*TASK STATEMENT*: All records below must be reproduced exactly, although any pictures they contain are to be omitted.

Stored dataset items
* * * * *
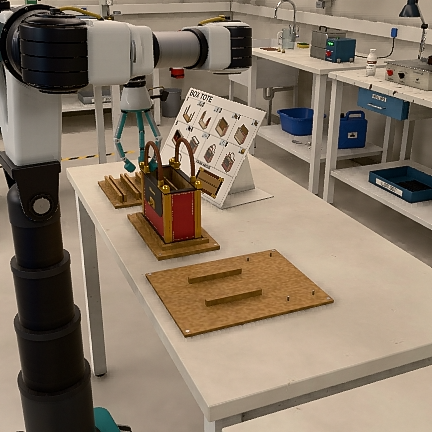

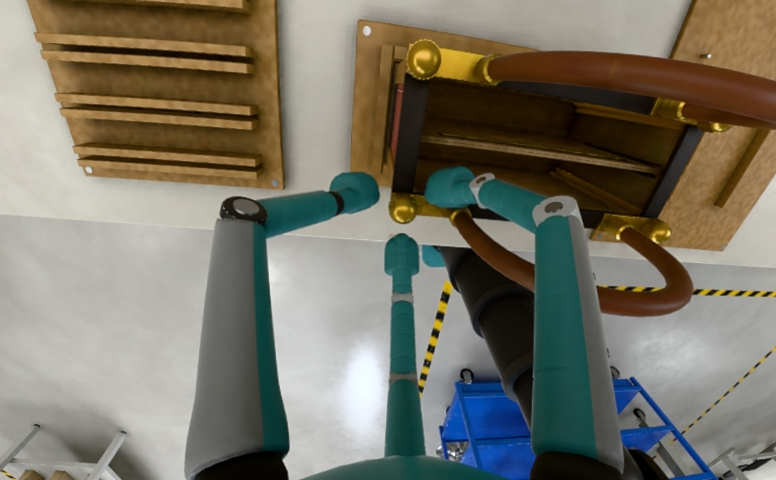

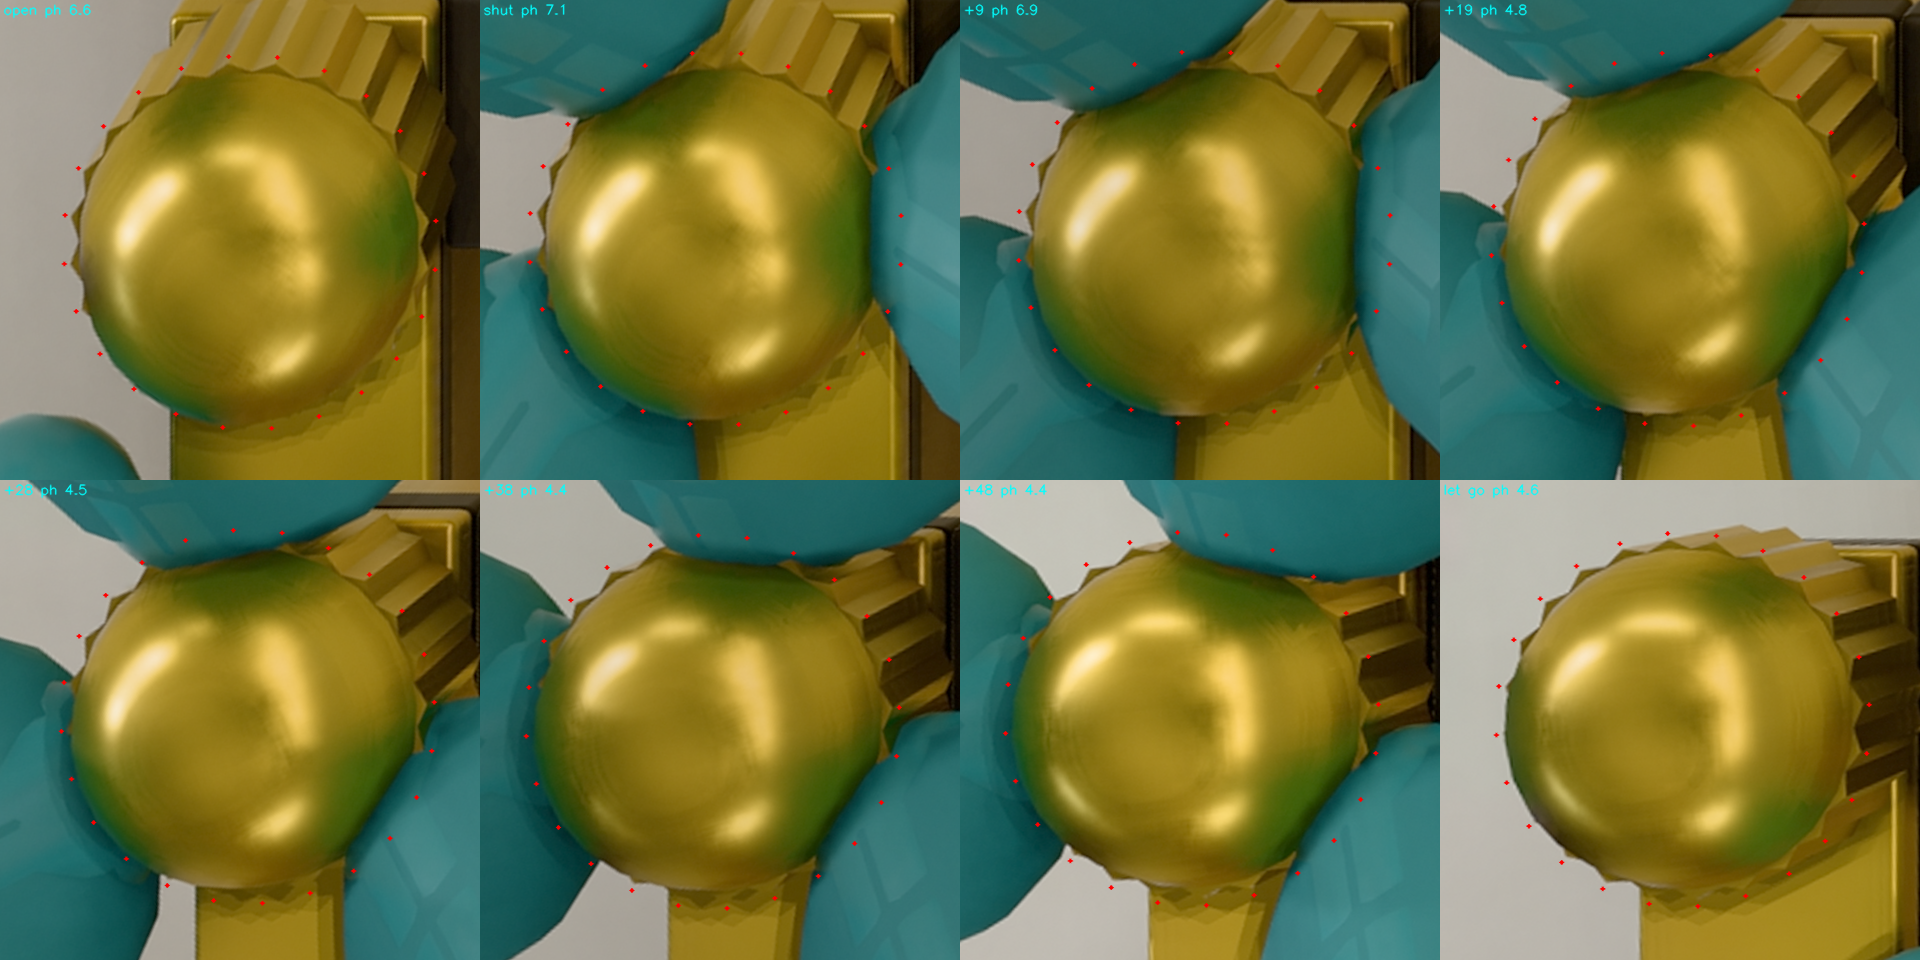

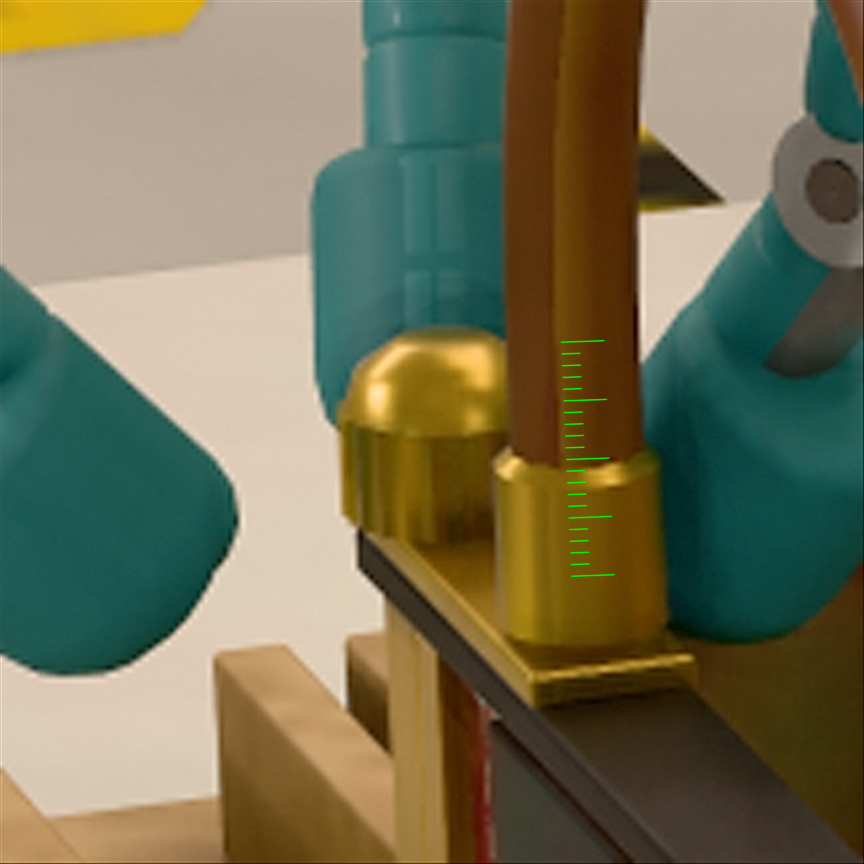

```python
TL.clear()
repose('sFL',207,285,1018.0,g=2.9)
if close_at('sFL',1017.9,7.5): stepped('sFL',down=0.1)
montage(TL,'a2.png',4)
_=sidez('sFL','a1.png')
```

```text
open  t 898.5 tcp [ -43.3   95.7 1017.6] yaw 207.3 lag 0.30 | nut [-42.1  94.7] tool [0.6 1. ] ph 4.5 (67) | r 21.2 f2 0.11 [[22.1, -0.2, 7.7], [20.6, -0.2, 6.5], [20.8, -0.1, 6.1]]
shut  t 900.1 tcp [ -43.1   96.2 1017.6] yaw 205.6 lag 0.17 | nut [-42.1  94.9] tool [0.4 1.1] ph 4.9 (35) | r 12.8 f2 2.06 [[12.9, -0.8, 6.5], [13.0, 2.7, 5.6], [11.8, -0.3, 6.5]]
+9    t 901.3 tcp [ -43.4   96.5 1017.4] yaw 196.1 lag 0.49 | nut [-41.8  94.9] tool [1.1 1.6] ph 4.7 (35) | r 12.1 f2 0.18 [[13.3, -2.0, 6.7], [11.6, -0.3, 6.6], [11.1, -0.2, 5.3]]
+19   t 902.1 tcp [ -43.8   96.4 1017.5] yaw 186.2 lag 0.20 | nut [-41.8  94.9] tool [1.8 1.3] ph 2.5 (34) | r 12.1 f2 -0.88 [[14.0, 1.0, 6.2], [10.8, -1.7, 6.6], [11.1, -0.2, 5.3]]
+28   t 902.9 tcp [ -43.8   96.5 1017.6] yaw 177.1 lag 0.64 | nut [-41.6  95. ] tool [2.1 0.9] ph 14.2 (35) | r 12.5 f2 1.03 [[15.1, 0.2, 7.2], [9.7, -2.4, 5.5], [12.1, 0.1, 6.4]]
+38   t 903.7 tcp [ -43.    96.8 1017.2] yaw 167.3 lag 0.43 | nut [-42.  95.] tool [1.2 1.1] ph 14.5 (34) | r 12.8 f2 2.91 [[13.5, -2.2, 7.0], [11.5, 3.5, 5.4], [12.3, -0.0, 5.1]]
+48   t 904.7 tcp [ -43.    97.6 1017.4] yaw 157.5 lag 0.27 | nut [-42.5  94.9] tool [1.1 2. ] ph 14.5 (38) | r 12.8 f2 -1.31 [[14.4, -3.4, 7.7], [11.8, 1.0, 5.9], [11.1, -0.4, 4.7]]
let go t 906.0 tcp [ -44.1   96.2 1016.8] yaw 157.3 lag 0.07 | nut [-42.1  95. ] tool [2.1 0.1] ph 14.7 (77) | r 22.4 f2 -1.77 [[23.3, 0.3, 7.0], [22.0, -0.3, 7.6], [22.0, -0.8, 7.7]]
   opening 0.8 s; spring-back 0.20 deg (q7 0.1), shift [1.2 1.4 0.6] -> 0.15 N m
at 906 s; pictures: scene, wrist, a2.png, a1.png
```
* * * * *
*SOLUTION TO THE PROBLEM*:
```python
TL.clear()
repose('sFL',207,285,1018.0,g=2.9)
if close_at('sFL',1017.9,7.5): stepped('sFL',down=0.1)
montage(TL,'a2.png',4)
_=sidez('sFL','a1.png')
```

```text
open  t 898.5 tcp [ -43.3   95.7 1017.6] yaw 207.3 lag 0.30 | nut [-42.1  94.7] tool [0.6 1. ] ph 4.5 (67) | r 21.2 f2 0.11 [[22.1, -0.2, 7.7], [20.6, -0.2, 6.5], [20.8, -0.1, 6.1]]
shut  t 900.1 tcp [ -43.1   96.2 1017.6] yaw 205.6 lag 0.17 | nut [-42.1  94.9] tool [0.4 1.1] ph 4.9 (35) | r 12.8 f2 2.06 [[12.9, -0.8, 6.5], [13.0, 2.7, 5.6], [11.8, -0.3, 6.5]]
+9    t 901.3 tcp [ -43.4   96.5 1017.4] yaw 196.1 lag 0.49 | nut [-41.8  94.9] tool [1.1 1.6] ph 4.7 (35) | r 12.1 f2 0.18 [[13.3, -2.0, 6.7], [11.6, -0.3, 6.6], [11.1, -0.2, 5.3]]
+19   t 902.1 tcp [ -43.8   96.4 1017.5] yaw 186.2 lag 0.20 | nut [-41.8  94.9] tool [1.8 1.3] ph 2.5 (34) | r 12.1 f2 -0.88 [[14.0, 1.0, 6.2], [10.8, -1.7, 6.6], [11.1, -0.2, 5.3]]
+28   t 902.9 tcp [ -43.8   96.5 1017.6] yaw 177.1 lag 0.64 | nut [-41.6  95. ] tool [2.1 0.9] ph 14.2 (35) | r 12.5 f2 1.03 [[15.1, 0.2, 7.2], [9.7, -2.4, 5.5], [12.1, 0.1, 6.4]]
+38   t 903.7 tcp [ -43.    96.8 1017.2] yaw 167.3 lag 0.43 | nut [-42.  95.] tool [1.2 1.1] ph 14.5 (34) | r 12.8 f2 2.91 [[13.5, -2.2, 7.0], [11.5, 3.5, 5.4], [12.3, -0.0, 5.1]]
+48   t 904.7 tcp [ -43.    97.6 1017.4] yaw 157.5 lag 0.27 | nut [-42.5  94.9] tool [1.1 2. ] ph 14.5 (38) | r 12.8 f2 -1.31 [[14.4, -3.4, 7.7], [11.8, 1.0, 5.9], [11.1, -0.4, 4.7]]
let go t 906.0 tcp [ -44.1   96.2 1016.8] yaw 157.3 lag 0.07 | nut [-42.1  95. ] tool [2.1 0.1] ph 14.7 (77) | r 22.4 f2 -1.77 [[23.3, 0.3, 7.0], [22.0, -0.3, 7.6], [22.0, -0.8, 7.7]]
   opening 0.8 s; spring-back 0.20 deg (q7 0.1), shift [1.2 1.4 0.6] -> 0.15 N m
at 906 s; pictures: scene, wrist, a2.png, a1.png
```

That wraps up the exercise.